You could use CURL to access what you need over HTTP. Setting the CURLOPT_RETURNTRANSFER option to 1 will allow you to get whatever content you would like. XML, HTTP, etc.

Jesse Dearing
+1  A: 

Treat PHP as a templating engine, and have all the main pages pull the html marked up (or xml) articles from an RSS feed from one site.

Edit the feed to add a new article, add the marked up article to the main site, and it's all very, very simple, easy to understand, and scales.

No need to involved a 'real' cms, database, or anything.

Adam Davis
Then you could easily have the RSS feed available to those with feed readers. Nice solution! +1
Jesse Dearing
this is what i initially had in mind although my experience with rss as a developer is nil
rss is just a very simple xml link file. You can edit it by hand a few times before you start using a tool if you want to get used to it.
Adam Davis
thanks dudes, I got it sorted, using magpie to read a static xml file which I need to update irregularly..
A: 

Have one master site, on which the original content is created & edited.
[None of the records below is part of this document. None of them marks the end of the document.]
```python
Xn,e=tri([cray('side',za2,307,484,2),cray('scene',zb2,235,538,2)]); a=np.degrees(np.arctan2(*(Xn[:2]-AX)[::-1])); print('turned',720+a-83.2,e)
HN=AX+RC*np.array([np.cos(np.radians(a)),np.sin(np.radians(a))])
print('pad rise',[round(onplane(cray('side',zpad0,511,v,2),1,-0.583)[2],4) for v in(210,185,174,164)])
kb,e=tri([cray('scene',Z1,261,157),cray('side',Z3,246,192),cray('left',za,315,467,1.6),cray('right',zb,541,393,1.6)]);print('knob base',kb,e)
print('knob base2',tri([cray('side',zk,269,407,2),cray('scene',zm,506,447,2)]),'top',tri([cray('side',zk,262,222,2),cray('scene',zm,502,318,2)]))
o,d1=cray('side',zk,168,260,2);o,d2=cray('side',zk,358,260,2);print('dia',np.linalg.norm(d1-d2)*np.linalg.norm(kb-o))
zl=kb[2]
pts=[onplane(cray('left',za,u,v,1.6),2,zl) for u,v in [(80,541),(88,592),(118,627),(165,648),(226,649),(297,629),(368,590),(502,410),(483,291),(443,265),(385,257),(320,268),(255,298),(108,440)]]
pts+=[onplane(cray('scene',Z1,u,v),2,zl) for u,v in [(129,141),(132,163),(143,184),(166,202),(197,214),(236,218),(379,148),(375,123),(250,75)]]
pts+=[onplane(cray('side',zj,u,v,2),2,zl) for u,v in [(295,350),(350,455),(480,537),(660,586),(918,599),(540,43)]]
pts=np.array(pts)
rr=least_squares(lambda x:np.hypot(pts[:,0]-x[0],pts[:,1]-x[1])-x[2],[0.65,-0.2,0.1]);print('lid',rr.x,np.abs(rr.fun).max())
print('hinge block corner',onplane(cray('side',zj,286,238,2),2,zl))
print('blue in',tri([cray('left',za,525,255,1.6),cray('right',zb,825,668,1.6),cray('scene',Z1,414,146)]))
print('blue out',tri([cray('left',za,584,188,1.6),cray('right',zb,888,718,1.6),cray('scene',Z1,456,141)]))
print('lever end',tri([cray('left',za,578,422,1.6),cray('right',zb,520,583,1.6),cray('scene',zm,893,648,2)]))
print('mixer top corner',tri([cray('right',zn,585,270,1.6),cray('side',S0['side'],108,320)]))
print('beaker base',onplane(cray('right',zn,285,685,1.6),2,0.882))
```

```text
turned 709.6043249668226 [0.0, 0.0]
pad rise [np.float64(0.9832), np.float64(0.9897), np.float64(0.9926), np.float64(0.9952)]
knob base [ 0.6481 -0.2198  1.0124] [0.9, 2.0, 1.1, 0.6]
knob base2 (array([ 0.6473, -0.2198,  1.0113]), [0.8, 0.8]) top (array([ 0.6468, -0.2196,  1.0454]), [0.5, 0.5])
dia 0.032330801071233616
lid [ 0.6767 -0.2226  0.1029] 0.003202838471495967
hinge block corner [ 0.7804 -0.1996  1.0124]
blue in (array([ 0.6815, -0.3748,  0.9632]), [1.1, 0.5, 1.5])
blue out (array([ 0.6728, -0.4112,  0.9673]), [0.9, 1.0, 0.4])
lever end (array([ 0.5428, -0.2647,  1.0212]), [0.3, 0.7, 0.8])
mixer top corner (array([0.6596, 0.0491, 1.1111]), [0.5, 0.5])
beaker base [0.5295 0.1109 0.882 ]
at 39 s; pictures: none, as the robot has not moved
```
On all others, use the Apache ErrorDocument handler in .htaccess to route 404 errors to a new php script.

ErrorDocument 404 /syndicate.php
In syndicate.php, take the uri (from $_SERVER['REQUEST_URI']), fetch the contents from the original domain and output it with a 200/OK header (so it's not seen as a 404).
$master_domain = 'http://master.com';

$master_html = file_get_contents($master_domain . $_SERVER['REQUEST_URI']);

if($master_html != '') {
header("HTTP/1.0 200 OK");
echo $master_html;
} else {
header("HTTP/1.0 404 Not Found");
}

The duplicate content will still be under the requested url.

adam
not all the sites have the basic necessities such as AllowOverride directives
A: 

If the senior programmer is against industry standard tools like CMSes, PHP5 (at least when considered against PHP3/PHP4 - no need for a language holy war), mod_rewrite, etc. it's time to involve management. Such an attitude is unacceptable.

ceejayoz
im still on my trial period, i am trying to keep a low profile as far as conflict is concerned..
My first week of my trial period I pushed hard to abandon Joomla in favour of Drupal, and it worked out well. Not necessarily a bad thing to have a little conflict, especially when you're clearly correct.